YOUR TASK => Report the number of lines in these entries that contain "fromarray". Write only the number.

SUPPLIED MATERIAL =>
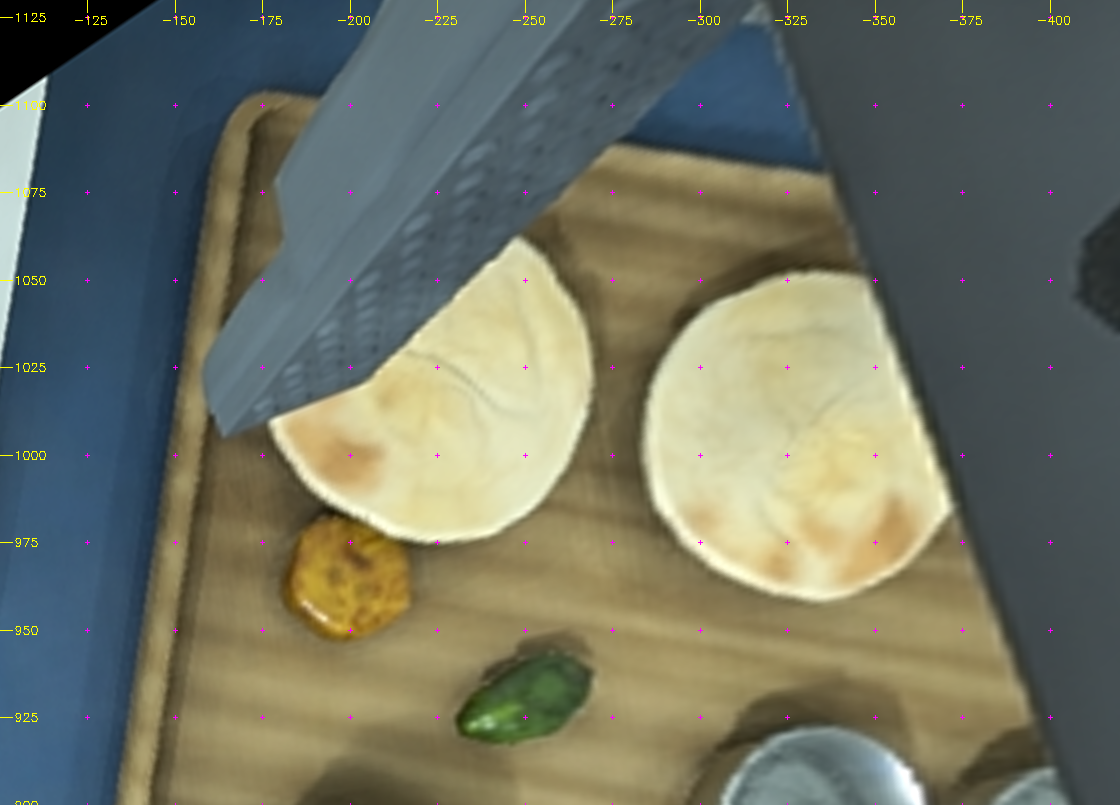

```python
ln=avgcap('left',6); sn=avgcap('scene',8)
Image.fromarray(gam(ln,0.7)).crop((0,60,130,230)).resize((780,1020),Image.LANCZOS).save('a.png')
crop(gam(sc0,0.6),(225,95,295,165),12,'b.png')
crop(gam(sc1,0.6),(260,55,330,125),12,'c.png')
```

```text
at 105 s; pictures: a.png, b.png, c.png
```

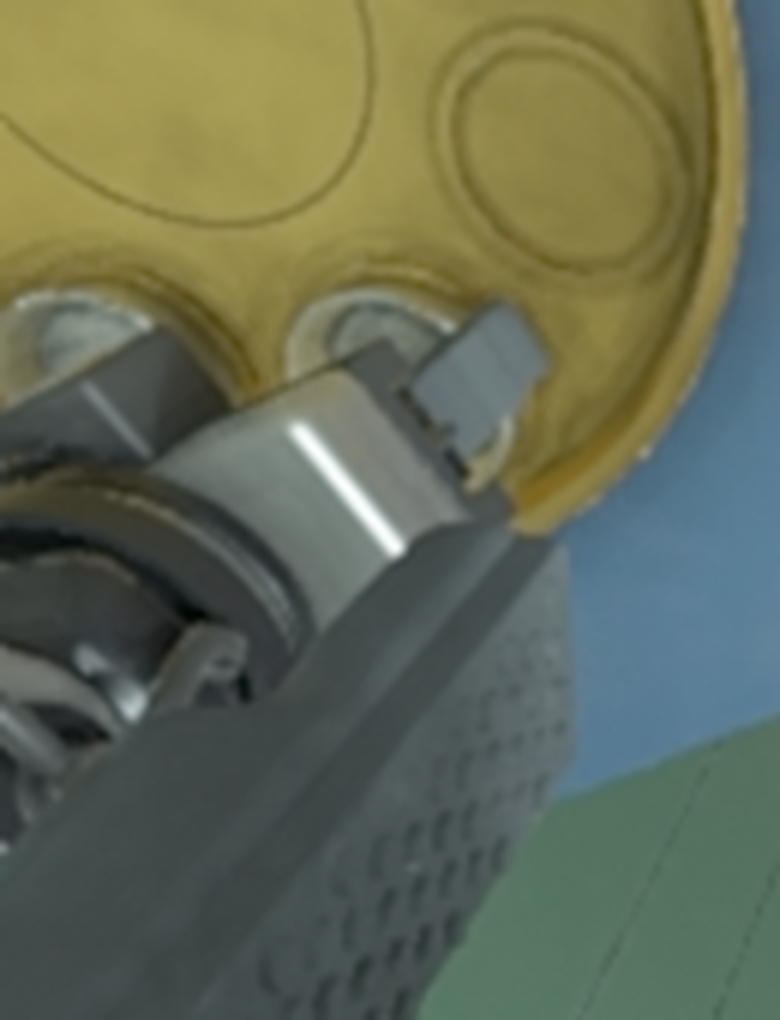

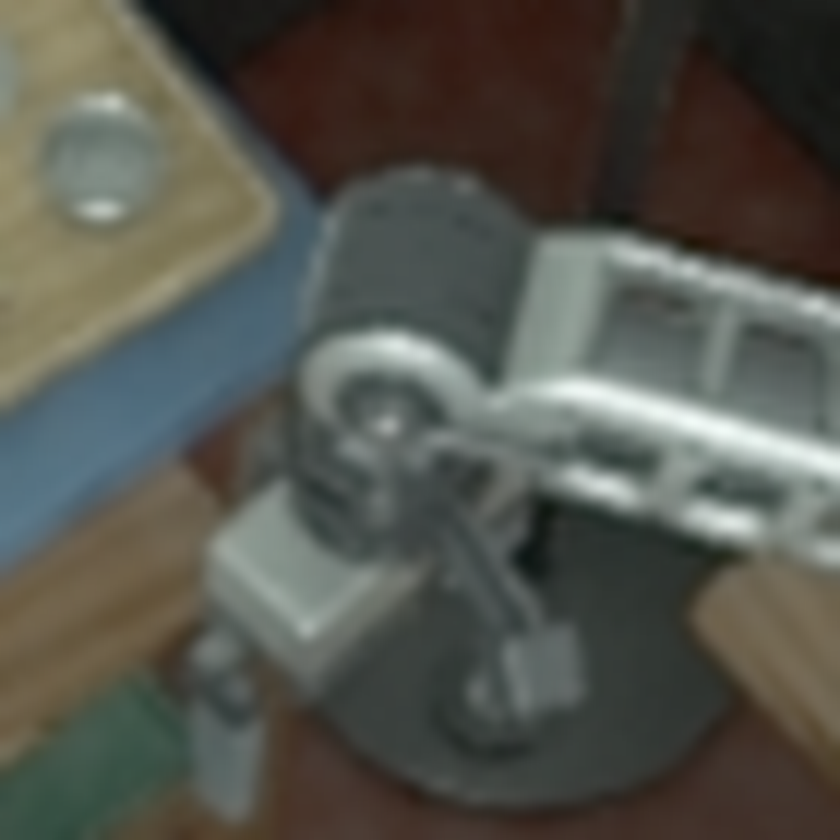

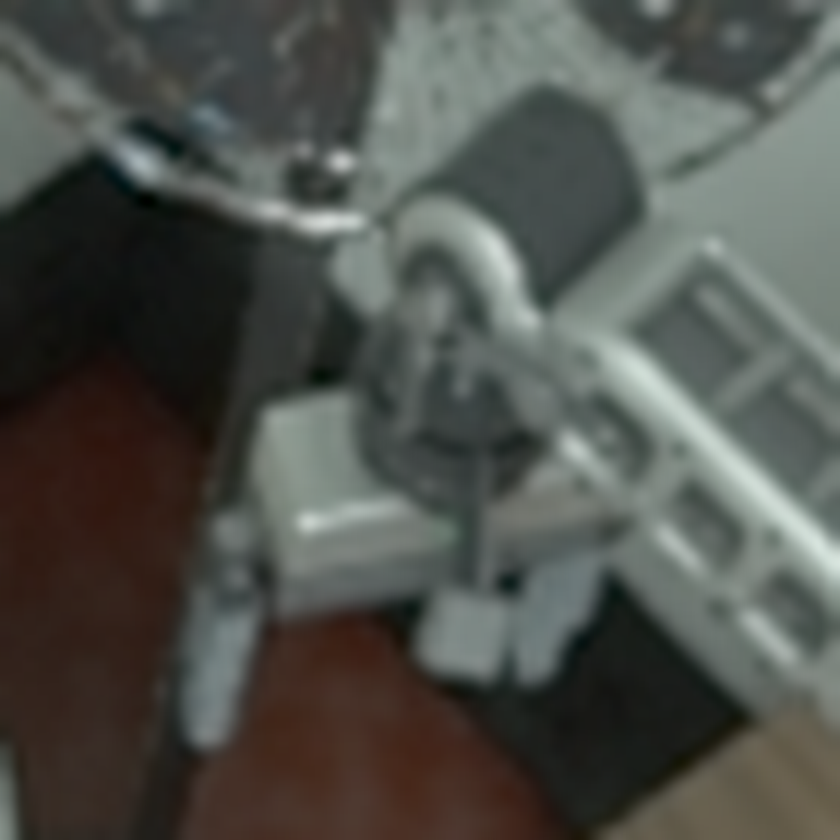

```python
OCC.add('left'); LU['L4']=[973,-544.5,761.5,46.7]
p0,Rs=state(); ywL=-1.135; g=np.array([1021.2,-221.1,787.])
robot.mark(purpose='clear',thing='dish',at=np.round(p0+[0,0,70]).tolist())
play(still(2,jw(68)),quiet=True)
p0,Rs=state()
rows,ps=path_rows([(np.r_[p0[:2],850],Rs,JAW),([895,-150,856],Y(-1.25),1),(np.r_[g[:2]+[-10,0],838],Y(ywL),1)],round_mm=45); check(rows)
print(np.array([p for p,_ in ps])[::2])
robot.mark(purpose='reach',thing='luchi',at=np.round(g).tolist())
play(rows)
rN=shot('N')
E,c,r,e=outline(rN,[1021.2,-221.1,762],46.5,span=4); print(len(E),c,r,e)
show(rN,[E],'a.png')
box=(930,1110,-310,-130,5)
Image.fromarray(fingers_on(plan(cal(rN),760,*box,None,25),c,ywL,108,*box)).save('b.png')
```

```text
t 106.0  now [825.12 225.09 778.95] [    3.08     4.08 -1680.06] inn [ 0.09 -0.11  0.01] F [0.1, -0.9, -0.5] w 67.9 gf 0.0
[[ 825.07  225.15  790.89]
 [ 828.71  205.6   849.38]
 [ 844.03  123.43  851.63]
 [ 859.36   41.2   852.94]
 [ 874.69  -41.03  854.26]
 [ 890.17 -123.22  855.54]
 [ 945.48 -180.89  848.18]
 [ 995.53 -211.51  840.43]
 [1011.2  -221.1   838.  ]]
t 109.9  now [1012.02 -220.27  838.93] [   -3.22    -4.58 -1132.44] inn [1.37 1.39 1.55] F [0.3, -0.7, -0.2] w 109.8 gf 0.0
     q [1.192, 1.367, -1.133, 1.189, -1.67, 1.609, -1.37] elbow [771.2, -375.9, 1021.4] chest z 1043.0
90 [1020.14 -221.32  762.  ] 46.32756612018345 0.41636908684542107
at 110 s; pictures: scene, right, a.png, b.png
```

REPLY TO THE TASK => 2